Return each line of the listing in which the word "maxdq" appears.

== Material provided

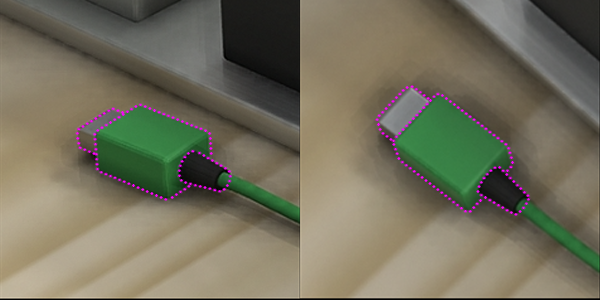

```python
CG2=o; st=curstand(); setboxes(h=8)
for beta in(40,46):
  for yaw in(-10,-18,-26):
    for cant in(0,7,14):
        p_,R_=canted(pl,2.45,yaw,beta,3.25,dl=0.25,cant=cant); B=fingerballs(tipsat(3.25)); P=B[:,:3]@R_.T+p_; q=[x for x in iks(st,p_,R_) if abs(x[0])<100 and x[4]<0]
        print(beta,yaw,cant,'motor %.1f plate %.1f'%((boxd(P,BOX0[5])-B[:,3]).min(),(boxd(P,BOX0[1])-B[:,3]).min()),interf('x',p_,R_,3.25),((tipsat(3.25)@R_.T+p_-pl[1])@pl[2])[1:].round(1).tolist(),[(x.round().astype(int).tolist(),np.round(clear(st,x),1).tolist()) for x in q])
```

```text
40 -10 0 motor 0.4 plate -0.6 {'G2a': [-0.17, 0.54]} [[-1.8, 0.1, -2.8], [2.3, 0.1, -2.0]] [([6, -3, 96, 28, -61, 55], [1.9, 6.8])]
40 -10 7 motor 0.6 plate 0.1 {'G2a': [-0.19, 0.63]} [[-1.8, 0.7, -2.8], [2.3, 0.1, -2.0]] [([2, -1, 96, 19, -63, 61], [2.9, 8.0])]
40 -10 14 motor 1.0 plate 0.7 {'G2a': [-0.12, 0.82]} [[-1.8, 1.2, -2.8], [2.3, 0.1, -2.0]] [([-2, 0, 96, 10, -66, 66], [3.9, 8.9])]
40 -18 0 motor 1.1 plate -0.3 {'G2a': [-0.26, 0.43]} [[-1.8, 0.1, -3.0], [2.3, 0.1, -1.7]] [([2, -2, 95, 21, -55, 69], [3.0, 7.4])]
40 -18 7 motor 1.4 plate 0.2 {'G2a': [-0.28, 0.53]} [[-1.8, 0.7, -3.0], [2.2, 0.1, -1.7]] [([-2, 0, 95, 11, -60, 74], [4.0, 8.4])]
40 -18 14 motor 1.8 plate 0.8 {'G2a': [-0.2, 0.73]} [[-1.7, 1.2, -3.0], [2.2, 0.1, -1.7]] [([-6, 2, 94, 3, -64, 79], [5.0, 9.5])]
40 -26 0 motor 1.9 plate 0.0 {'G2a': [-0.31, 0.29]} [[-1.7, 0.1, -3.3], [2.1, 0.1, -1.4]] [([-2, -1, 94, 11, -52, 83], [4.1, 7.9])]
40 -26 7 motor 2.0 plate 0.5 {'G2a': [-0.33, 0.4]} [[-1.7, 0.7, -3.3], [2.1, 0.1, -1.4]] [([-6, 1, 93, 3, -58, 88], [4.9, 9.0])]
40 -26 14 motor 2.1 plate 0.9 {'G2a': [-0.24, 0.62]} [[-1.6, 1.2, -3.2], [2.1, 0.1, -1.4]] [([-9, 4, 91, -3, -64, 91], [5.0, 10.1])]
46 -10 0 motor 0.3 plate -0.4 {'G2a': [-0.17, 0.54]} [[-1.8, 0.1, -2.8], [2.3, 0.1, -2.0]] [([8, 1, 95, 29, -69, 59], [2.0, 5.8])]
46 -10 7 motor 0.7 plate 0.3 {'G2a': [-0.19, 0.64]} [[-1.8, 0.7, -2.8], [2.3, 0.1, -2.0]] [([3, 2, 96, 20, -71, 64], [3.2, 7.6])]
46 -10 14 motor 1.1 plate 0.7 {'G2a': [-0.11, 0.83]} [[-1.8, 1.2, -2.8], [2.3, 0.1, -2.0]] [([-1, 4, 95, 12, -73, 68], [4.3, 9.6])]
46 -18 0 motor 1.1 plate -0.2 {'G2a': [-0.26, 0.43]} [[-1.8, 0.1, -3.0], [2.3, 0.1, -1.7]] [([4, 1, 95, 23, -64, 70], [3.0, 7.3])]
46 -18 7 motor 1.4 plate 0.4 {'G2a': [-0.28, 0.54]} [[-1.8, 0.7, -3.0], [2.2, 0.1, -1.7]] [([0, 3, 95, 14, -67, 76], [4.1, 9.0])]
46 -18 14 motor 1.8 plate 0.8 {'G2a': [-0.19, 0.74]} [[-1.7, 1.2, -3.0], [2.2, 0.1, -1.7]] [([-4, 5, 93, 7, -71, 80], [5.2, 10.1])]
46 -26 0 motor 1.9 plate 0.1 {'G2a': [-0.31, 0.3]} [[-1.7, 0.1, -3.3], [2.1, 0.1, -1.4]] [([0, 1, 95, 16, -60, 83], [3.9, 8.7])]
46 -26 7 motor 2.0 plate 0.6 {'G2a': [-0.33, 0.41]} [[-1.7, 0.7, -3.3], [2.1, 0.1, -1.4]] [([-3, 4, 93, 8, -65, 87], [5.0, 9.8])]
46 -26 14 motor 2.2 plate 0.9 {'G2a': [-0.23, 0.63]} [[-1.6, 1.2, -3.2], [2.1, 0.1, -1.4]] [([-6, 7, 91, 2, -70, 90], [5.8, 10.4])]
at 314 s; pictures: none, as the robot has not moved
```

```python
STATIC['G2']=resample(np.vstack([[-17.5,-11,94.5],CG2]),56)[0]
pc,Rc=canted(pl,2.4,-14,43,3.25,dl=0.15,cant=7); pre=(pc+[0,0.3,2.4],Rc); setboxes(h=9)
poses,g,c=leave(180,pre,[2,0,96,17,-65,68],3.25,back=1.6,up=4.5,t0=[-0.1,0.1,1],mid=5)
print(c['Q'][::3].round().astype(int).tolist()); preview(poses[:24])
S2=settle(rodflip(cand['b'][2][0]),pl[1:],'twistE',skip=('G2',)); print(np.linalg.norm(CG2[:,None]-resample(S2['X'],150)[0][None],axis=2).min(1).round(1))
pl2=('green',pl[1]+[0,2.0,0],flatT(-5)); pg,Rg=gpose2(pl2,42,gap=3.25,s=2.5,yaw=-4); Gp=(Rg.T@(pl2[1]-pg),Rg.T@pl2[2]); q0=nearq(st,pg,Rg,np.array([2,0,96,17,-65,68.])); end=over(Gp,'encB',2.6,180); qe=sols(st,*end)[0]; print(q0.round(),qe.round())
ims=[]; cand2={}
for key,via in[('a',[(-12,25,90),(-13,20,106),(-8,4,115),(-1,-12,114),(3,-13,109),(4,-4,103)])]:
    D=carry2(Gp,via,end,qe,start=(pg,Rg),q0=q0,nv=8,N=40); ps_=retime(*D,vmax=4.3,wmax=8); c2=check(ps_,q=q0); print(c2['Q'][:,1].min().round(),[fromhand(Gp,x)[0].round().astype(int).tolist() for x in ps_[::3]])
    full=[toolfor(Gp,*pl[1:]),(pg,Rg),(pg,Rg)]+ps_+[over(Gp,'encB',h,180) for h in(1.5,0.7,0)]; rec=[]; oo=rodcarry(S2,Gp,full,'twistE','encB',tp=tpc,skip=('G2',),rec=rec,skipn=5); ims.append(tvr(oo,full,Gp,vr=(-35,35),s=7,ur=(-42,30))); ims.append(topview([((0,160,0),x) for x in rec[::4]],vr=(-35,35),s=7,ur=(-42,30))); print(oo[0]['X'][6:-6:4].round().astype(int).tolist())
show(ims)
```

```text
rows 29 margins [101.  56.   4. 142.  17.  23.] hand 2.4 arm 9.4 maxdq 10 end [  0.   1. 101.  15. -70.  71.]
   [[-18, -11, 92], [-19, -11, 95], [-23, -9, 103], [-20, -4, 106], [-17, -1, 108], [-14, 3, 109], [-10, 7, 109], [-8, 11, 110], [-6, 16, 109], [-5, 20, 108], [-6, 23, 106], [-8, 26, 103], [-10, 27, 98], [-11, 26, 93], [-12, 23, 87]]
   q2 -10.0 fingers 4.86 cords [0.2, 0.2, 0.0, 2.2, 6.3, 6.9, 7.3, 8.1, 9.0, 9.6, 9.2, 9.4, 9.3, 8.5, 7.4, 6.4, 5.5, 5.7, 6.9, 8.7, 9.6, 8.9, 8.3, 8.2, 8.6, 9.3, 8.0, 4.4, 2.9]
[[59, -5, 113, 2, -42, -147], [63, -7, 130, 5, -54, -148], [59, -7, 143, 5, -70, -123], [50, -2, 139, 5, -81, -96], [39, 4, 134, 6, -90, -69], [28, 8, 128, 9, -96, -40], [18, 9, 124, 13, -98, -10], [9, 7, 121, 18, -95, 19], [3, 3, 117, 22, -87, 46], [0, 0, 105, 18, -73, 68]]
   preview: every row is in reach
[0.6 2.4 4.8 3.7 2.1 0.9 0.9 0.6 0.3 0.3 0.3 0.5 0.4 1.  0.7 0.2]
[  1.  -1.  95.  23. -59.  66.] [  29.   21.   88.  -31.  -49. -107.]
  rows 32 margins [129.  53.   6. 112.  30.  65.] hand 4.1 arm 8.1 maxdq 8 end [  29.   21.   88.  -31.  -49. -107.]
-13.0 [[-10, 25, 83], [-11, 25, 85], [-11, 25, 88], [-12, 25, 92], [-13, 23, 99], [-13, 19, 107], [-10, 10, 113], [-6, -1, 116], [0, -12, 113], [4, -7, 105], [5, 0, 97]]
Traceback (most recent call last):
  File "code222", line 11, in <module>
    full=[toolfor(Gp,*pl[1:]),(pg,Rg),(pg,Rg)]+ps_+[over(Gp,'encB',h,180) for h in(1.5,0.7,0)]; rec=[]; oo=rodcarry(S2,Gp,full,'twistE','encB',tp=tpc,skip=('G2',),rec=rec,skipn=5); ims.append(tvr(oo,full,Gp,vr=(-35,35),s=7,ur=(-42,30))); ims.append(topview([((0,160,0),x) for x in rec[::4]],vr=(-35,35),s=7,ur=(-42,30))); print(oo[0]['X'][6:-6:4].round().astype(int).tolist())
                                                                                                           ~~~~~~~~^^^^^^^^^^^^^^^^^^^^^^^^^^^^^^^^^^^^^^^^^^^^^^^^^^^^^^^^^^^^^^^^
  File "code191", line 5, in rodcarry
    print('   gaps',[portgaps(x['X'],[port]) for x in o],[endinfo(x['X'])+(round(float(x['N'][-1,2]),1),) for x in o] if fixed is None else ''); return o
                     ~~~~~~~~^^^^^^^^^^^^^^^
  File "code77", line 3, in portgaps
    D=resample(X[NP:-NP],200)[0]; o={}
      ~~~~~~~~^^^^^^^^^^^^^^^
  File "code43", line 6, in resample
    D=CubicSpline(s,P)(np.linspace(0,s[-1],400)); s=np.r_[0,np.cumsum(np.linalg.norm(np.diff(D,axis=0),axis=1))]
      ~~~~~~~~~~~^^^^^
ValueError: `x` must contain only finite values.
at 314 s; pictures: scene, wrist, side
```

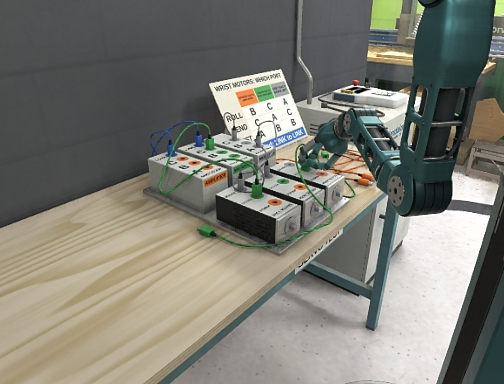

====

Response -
rows 29 margins [101.  56.   4. 142.  17.  23.] hand 2.4 arm 9.4 maxdq 10 end [  0.   1. 101.  15. -70.  71.]
  rows 32 margins [129.  53.   6. 112.  30.  65.] hand 4.1 arm 8.1 maxdq 8 end [  29.   21.   88.  -31.  -49. -107.]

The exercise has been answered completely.